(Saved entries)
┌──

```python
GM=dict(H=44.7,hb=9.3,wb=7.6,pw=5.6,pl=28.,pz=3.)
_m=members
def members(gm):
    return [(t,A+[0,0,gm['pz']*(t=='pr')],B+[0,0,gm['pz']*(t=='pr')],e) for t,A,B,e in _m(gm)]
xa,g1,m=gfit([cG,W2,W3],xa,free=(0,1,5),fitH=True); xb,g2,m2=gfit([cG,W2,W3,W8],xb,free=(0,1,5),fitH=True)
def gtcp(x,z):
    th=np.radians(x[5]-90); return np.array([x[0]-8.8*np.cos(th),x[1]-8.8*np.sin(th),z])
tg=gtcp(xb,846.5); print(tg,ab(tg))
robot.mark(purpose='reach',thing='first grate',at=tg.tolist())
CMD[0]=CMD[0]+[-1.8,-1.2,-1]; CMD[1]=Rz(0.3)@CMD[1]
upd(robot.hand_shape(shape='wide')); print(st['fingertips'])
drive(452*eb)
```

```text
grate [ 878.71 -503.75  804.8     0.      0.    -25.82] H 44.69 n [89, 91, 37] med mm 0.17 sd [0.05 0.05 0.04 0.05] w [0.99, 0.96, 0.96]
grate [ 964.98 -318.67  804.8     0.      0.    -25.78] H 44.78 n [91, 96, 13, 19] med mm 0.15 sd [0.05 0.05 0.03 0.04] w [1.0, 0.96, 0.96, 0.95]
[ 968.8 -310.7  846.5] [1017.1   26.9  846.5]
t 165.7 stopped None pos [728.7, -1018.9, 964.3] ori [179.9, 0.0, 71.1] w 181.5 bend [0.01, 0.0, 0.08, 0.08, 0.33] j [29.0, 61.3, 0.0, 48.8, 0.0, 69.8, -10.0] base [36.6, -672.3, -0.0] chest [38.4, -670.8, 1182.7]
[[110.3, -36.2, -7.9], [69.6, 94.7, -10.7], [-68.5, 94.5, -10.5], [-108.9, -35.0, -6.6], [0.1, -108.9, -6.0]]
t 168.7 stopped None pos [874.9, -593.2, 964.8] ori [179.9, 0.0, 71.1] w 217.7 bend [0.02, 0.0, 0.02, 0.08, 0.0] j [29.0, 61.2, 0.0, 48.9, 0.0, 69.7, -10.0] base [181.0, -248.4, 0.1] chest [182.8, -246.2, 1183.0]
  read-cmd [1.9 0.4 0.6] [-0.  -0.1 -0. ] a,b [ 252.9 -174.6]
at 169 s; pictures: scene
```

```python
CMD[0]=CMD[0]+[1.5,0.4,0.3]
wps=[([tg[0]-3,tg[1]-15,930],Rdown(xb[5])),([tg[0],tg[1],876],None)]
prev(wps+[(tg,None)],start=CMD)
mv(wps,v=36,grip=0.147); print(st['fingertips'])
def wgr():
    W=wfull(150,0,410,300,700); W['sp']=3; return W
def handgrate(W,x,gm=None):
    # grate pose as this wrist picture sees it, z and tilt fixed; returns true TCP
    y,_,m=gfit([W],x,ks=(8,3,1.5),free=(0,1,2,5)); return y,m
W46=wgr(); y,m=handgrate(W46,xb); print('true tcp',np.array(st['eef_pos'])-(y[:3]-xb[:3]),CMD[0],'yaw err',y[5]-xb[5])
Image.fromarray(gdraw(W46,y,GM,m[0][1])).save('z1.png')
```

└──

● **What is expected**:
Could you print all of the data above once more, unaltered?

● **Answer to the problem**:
```python
GM=dict(H=44.7,hb=9.3,wb=7.6,pw=5.6,pl=28.,pz=3.)
_m=members
def members(gm):
    return [(t,A+[0,0,gm['pz']*(t=='pr')],B+[0,0,gm['pz']*(t=='pr')],e) for t,A,B,e in _m(gm)]
xa,g1,m=gfit([cG,W2,W3],xa,free=(0,1,5),fitH=True); xb,g2,m2=gfit([cG,W2,W3,W8],xb,free=(0,1,5),fitH=True)
def gtcp(x,z):
    th=np.radians(x[5]-90); return np.array([x[0]-8.8*np.cos(th),x[1]-8.8*np.sin(th),z])
tg=gtcp(xb,846.5); print(tg,ab(tg))
robot.mark(purpose='reach',thing='first grate',at=tg.tolist())
CMD[0]=CMD[0]+[-1.8,-1.2,-1]; CMD[1]=Rz(0.3)@CMD[1]
upd(robot.hand_shape(shape='wide')); print(st['fingertips'])
drive(452*eb)
```

```text
grate [ 878.71 -503.75  804.8     0.      0.    -25.82] H 44.69 n [89, 91, 37] med mm 0.17 sd [0.05 0.05 0.04 0.05] w [0.99, 0.96, 0.96]
grate [ 964.98 -318.67  804.8     0.      0.    -25.78] H 44.78 n [91, 96, 13, 19] med mm 0.15 sd [0.05 0.05 0.03 0.04] w [1.0, 0.96, 0.96, 0.95]
[ 968.8 -310.7  846.5] [1017.1   26.9  846.5]
t 165.7 stopped None pos [728.7, -1018.9, 964.3] ori [179.9, 0.0, 71.1] w 181.5 bend [0.01, 0.0, 0.08, 0.08, 0.33] j [29.0, 61.3, 0.0, 48.8, 0.0, 69.8, -10.0] base [36.6, -672.3, -0.0] chest [38.4, -670.8, 1182.7]
[[110.3, -36.2, -7.9], [69.6, 94.7, -10.7], [-68.5, 94.5, -10.5], [-108.9, -35.0, -6.6], [0.1, -108.9, -6.0]]
t 168.7 stopped None pos [874.9, -593.2, 964.8] ori [179.9, 0.0, 71.1] w 217.7 bend [0.02, 0.0, 0.02, 0.08, 0.0] j [29.0, 61.2, 0.0, 48.9, 0.0, 69.7, -10.0] base [181.0, -248.4, 0.1] chest [182.8, -246.2, 1183.0]
  read-cmd [1.9 0.4 0.6] [-0.  -0.1 -0. ] a,b [ 252.9 -174.6]
at 169 s; pictures: scene
```

```python
CMD[0]=CMD[0]+[1.5,0.4,0.3]
wps=[([tg[0]-3,tg[1]-15,930],Rdown(xb[5])),([tg[0],tg[1],876],None)]
prev(wps+[(tg,None)],start=CMD)
mv(wps,v=36,grip=0.147); print(st['fingertips'])
def wgr():
    W=wfull(150,0,410,300,700); W['sp']=3; return W
def handgrate(W,x,gm=None):
    # grate pose as this wrist picture sees it, z and tilt fixed; returns true TCP
    y,_,m=gfit([W],x,ks=(8,3,1.5),free=(0,1,2,5)); return y,m
W46=wgr(); y,m=handgrate(W46,xb); print('true tcp',np.array(st['eef_pos'])-(y[:3]-xb[:3]),CMD[0],'yaw err',y[5]-xb[5])
Image.fromarray(gdraw(W46,y,GM,m[0][1])).save('z1.png')
```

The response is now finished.